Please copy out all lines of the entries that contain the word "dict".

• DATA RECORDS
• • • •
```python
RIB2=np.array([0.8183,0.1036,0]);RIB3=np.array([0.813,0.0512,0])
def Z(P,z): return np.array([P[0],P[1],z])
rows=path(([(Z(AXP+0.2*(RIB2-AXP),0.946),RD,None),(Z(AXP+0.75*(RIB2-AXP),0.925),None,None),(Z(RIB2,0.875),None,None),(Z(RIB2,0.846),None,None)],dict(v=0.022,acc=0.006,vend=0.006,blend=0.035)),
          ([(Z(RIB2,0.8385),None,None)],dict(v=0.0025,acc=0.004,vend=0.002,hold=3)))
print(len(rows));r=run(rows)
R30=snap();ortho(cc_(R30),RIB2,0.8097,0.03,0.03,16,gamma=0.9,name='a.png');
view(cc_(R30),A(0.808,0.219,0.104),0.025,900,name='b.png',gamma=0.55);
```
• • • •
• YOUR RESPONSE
rows=path(([(Z(AXP+0.2*(RIB2-AXP),0.946),RD,None),(Z(AXP+0.75*(RIB2-AXP),0.925),None,None),(Z(RIB2,0.875),None,None),(Z(RIB2,0.846),None,None)],dict(v=0.022,acc=0.006,vend=0.006,blend=0.035)),
          ([(Z(RIB2,0.8385),None,None)],dict(v=0.0025,acc=0.004,vend=0.002,hold=3)))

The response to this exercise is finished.